Naija Notes: Naaba the Ghali-vanter

by Toni Kan Onwordi

I generally do not bother about politics or politicians. Why? An Irish proverb says: you lie down with dogs, you get up with fleas.

Lawan Farouk is the official spokesman of the House of Reps. Like all short men, he makes up for his vertical disadvantage with his loquaciousness. I have known Lawan Farouk for years now, right from my days in Kano when he was my Father’s colleague at Kano Poly. Smart and articulate he has a way with words and with people.

After the liar, Salisu Buhari was ousted, Lawan was to step into the position having been instrumental to Buhari’s crash. It didn’t happen because Ibrahim Tofa had designs on the speaker’s seat. He wanted it for his nephew, Ghali Umar Naaba. Now for those who have been away too long, Ibrahim Tofa ran against MKO in 1993 under the silly slogan: TOFA IS THE ANSWER!

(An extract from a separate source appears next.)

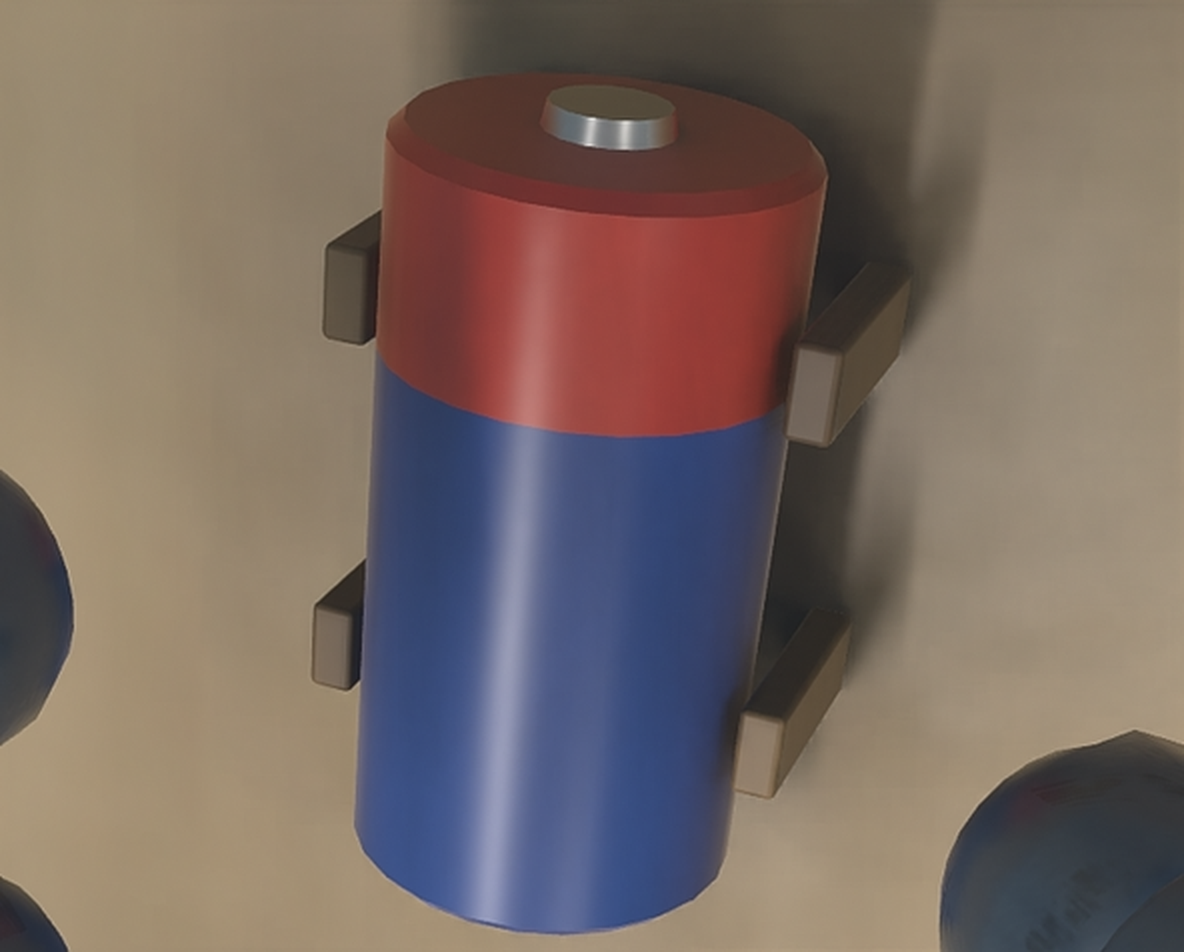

As we all know, Ghali Naaba won and has remained speaker ever since. And Naaba has become a veritable thorn in Baba Iyabo’s side. At the mention of Naaba, I hear OBJ actually relives the sound of Biafran made Ogbunigwe bombs dropping during the war.

The fear of Naaba has marked the beginning of OBJ’s wisdom. But it is funny how we throw stones and forget all that jazz about glass houses.

The recent edition of The News has thrown some illuminating light on the person of Ghali Naaba. As we have just learnt, Naaba who has accused OBJ of being arrogant and traveling too much, amongst other charges has as we see in the magazine a great love for Ghali-vanting too.

OBJ has made 90 trips since 1999. Naaba has made 87 and if you consider the fact that OBJ had a head start you’ll make the deductions I made.

Naaba also has a penchant for drawing and spending money without going through due process. Another charge he leveled against the president. But the funniest one is that Naaba has forbidden his siblings from calling him by his given name. They all must call him Mr. Speaker.

Just imagine if he were Yoruba. They would call him Egbon Mr. Speaker.

Arrant nonsense!


My dad’s former neighbour came to visit recently and when he learnt that I had just published a book, sent N4,ooo for a copy of the book as his contribution to the book presentation he missed. The man is a lawmaker in IMO State.

But that is not the story. The story is that when I called on him to say thanks for his support he told me something very poignant. He said “if you want to know the hidden history of your family, join politics!”

His words came to mind when I saw the latest edition of The News where a picture of the house Naaba lived in before he became a Legislator was shown. The house spoke of a humble beginning. But this is not about Naaba. It is about that very corpulent Anyim Pius Anyim.

When Anyim was elected just a few of us had heard about him. He was just a fat lawyer trying to make it in Abuja. Today Anyim is well known as Senate president. Another spicy information we just gleaned is that Anyim used to own a law firm in Abuja before he became a senator. The law firm was based in a BQ apartment in Abuja.

Well, two years as Senate president things have changed. Anyim’s law firm is now domiciled in a duplex in Apo village Abuja. The man who made this information public is a fellow Senator and he has fallen into infamy in the eyes of Anyim.

Last week when Anyim called at Vanguard media to launch their new computerized newsroom he took opportunity of the occasion to lash out at journalists for publishing rumours. I turned the teevee off. He was talking nonsense.


Important people die every day in Nigeria but sometimes, people pause long enough to really wonder why this important person died the way he or she died. That has been the case with Victor Nwankwo, younger sibling of politician and publisher, Arthur Nwankwo. According to the elder Nwankwo his brother’s death has political colourations.

The same tint colours the death of Chief B.C. Igwe, who, until his gruesome murder last week, was the NBA chairman in Anambra state. The man was killed with his wife on their way home. It was a terrible death. They were cut to pieces, then a Range Rover drove over their remains. The police are still looking for their killers. They may never find them

Bola Ige’s murder still stares us in the face.


And OBJ finally traveled after three long weeks in “detention”. Ha, wanderlust is a terrible thing. He travelled to South Africa and even though no one asked for explanations, his aides offered one. He was constrained to make the trip because other World Leaders were waiting for him. You know, as a fellow world leader.

Well, when they impeach him he will go and rule the world.


To end this, let me relate this story, a true-life story. A journalist had gained admission to study in an Australian university. When he got to the embassy he was told that he couldn’t get a visa. Why? He asked. Because there was a test he had to pass. Ok, let me defer the admission while I take the test, he told the embassy official.

But the Australian scratched his head and told him there was a slight problem. What? Our journalist friend asked. The test can only be taken in Australia.